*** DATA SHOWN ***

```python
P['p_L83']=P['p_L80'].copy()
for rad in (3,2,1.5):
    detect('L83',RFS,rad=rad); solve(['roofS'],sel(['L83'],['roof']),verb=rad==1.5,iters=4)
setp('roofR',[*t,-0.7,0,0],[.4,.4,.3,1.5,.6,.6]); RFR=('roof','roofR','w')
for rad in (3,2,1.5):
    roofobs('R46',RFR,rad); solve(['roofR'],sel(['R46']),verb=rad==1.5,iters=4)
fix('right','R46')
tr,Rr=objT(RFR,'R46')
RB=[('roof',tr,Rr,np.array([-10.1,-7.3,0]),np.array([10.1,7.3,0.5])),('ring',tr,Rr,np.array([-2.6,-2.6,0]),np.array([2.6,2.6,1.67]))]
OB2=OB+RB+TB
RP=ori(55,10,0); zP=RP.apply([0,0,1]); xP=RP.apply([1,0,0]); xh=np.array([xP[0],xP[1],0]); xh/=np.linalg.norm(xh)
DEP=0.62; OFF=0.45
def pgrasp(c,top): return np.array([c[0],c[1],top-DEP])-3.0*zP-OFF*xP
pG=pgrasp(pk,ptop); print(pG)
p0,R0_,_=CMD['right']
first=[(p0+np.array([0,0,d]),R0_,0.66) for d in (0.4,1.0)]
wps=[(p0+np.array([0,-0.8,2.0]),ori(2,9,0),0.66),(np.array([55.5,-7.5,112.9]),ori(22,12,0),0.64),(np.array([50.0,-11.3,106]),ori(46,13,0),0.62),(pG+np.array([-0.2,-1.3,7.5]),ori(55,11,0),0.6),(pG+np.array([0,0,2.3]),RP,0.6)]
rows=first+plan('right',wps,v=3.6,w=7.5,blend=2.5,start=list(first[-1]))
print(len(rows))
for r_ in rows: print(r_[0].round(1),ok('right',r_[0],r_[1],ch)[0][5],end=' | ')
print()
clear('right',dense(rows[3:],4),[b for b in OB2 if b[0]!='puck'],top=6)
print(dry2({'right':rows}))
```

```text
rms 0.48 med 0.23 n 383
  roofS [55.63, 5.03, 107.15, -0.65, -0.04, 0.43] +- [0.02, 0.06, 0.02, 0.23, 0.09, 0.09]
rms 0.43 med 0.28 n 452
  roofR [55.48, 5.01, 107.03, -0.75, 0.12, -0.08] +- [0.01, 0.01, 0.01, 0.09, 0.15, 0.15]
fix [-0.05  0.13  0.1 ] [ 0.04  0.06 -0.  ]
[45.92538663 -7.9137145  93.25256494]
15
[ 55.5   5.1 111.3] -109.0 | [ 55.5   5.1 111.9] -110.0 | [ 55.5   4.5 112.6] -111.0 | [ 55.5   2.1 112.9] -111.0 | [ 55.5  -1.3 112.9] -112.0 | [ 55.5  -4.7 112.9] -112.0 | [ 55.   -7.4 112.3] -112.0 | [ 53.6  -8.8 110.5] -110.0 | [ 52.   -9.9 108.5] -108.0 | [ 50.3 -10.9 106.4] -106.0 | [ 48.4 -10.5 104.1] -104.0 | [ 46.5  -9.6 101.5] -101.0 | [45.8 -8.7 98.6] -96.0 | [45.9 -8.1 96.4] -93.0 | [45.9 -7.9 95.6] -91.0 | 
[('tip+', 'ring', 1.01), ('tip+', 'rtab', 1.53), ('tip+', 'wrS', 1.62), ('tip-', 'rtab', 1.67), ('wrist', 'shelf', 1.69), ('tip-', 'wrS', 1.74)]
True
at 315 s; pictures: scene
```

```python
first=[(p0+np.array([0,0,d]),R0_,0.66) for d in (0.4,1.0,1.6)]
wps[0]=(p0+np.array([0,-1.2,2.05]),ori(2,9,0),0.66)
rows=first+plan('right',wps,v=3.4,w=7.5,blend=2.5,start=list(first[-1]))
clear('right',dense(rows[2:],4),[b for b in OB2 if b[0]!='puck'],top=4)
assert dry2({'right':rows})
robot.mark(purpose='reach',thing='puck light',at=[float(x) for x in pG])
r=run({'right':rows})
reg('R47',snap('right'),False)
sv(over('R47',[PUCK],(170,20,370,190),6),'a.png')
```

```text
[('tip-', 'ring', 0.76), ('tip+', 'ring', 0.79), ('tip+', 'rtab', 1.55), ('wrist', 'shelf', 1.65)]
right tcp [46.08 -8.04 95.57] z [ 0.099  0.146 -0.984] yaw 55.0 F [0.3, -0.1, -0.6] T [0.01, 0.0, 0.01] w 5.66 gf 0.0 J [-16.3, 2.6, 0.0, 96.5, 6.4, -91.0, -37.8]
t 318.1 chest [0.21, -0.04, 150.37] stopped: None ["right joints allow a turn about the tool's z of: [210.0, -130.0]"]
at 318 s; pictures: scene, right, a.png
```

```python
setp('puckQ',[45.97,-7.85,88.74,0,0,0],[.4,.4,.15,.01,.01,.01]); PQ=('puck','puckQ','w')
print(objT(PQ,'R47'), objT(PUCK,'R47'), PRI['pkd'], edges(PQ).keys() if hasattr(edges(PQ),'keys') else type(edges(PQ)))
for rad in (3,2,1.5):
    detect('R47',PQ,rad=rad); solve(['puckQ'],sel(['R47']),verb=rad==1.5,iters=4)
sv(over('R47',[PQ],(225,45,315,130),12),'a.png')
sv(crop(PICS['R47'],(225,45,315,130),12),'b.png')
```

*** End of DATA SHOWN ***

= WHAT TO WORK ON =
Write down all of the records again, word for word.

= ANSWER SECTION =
```python
P['p_L83']=P['p_L80'].copy()
for rad in (3,2,1.5):
    detect('L83',RFS,rad=rad); solve(['roofS'],sel(['L83'],['roof']),verb=rad==1.5,iters=4)
setp('roofR',[*t,-0.7,0,0],[.4,.4,.3,1.5,.6,.6]); RFR=('roof','roofR','w')
for rad in (3,2,1.5):
    roofobs('R46',RFR,rad); solve(['roofR'],sel(['R46']),verb=rad==1.5,iters=4)
fix('right','R46')
tr,Rr=objT(RFR,'R46')
RB=[('roof',tr,Rr,np.array([-10.1,-7.3,0]),np.array([10.1,7.3,0.5])),('ring',tr,Rr,np.array([-2.6,-2.6,0]),np.array([2.6,2.6,1.67]))]
OB2=OB+RB+TB
RP=ori(55,10,0); zP=RP.apply([0,0,1]); xP=RP.apply([1,0,0]); xh=np.array([xP[0],xP[1],0]); xh/=np.linalg.norm(xh)
DEP=0.62; OFF=0.45
def pgrasp(c,top): return np.array([c[0],c[1],top-DEP])-3.0*zP-OFF*xP
pG=pgrasp(pk,ptop); print(pG)
p0,R0_,_=CMD['right']
first=[(p0+np.array([0,0,d]),R0_,0.66) for d in (0.4,1.0)]
wps=[(p0+np.array([0,-0.8,2.0]),ori(2,9,0),0.66),(np.array([55.5,-7.5,112.9]),ori(22,12,0),0.64),(np.array([50.0,-11.3,106]),ori(46,13,0),0.62),(pG+np.array([-0.2,-1.3,7.5]),ori(55,11,0),0.6),(pG+np.array([0,0,2.3]),RP,0.6)]
rows=first+plan('right',wps,v=3.6,w=7.5,blend=2.5,start=list(first[-1]))
print(len(rows))
for r_ in rows: print(r_[0].round(1),ok('right',r_[0],r_[1],ch)[0][5],end=' | ')
print()
clear('right',dense(rows[3:],4),[b for b in OB2 if b[0]!='puck'],top=6)
print(dry2({'right':rows}))
```

```text
rms 0.48 med 0.23 n 383
  roofS [55.63, 5.03, 107.15, -0.65, -0.04, 0.43] +- [0.02, 0.06, 0.02, 0.23, 0.09, 0.09]
rms 0.43 med 0.28 n 452
  roofR [55.48, 5.01, 107.03, -0.75, 0.12, -0.08] +- [0.01, 0.01, 0.01, 0.09, 0.15, 0.15]
fix [-0.05  0.13  0.1 ] [ 0.04  0.06 -0.  ]
[45.92538663 -7.9137145  93.25256494]
15
[ 55.5   5.1 111.3] -109.0 | [ 55.5   5.1 111.9] -110.0 | [ 55.5   4.5 112.6] -111.0 | [ 55.5   2.1 112.9] -111.0 | [ 55.5  -1.3 112.9] -112.0 | [ 55.5  -4.7 112.9] -112.0 | [ 55.   -7.4 112.3] -112.0 | [ 53.6  -8.8 110.5] -110.0 | [ 52.   -9.9 108.5] -108.0 | [ 50.3 -10.9 106.4] -106.0 | [ 48.4 -10.5 104.1] -104.0 | [ 46.5  -9.6 101.5] -101.0 | [45.8 -8.7 98.6] -96.0 | [45.9 -8.1 96.4] -93.0 | [45.9 -7.9 95.6] -91.0 | 
[('tip+', 'ring', 1.01), ('tip+', 'rtab', 1.53), ('tip+', 'wrS', 1.62), ('tip-', 'rtab', 1.67), ('wrist', 'shelf', 1.69), ('tip-', 'wrS', 1.74)]
True
at 315 s; pictures: scene
```

```python
first=[(p0+np.array([0,0,d]),R0_,0.66) for d in (0.4,1.0,1.6)]
wps[0]=(p0+np.array([0,-1.2,2.05]),ori(2,9,0),0.66)
rows=first+plan('right',wps,v=3.4,w=7.5,blend=2.5,start=list(first[-1]))
clear('right',dense(rows[2:],4),[b for b in OB2 if b[0]!='puck'],top=4)
assert dry2({'right':rows})
robot.mark(purpose='reach',thing='puck light',at=[float(x) for x in pG])
r=run({'right':rows})
reg('R47',snap('right'),False)
sv(over('R47',[PUCK],(170,20,370,190),6),'a.png')
```

```text
[('tip-', 'ring', 0.76), ('tip+', 'ring', 0.79), ('tip+', 'rtab', 1.55), ('wrist', 'shelf', 1.65)]
right tcp [46.08 -8.04 95.57] z [ 0.099  0.146 -0.984] yaw 55.0 F [0.3, -0.1, -0.6] T [0.01, 0.0, 0.01] w 5.66 gf 0.0 J [-16.3, 2.6, 0.0, 96.5, 6.4, -91.0, -37.8]
t 318.1 chest [0.21, -0.04, 150.37] stopped: None ["right joints allow a turn about the tool's z of: [210.0, -130.0]"]
at 318 s; pictures: scene, right, a.png
```

```python
setp('puckQ',[45.97,-7.85,88.74,0,0,0],[.4,.4,.15,.01,.01,.01]); PQ=('puck','puckQ','w')
print(objT(PQ,'R47'), objT(PUCK,'R47'), PRI['pkd'], edges(PQ).keys() if hasattr(edges(PQ),'keys') else type(edges(PQ)))
for rad in (3,2,1.5):
    detect('R47',PQ,rad=rad); solve(['puckQ'],sel(['R47']),verb=rad==1.5,iters=4)
sv(over('R47',[PQ],(225,45,315,130),12),'a.png')
sv(crop(PICS['R47'],(225,45,315,130),12),'b.png')
```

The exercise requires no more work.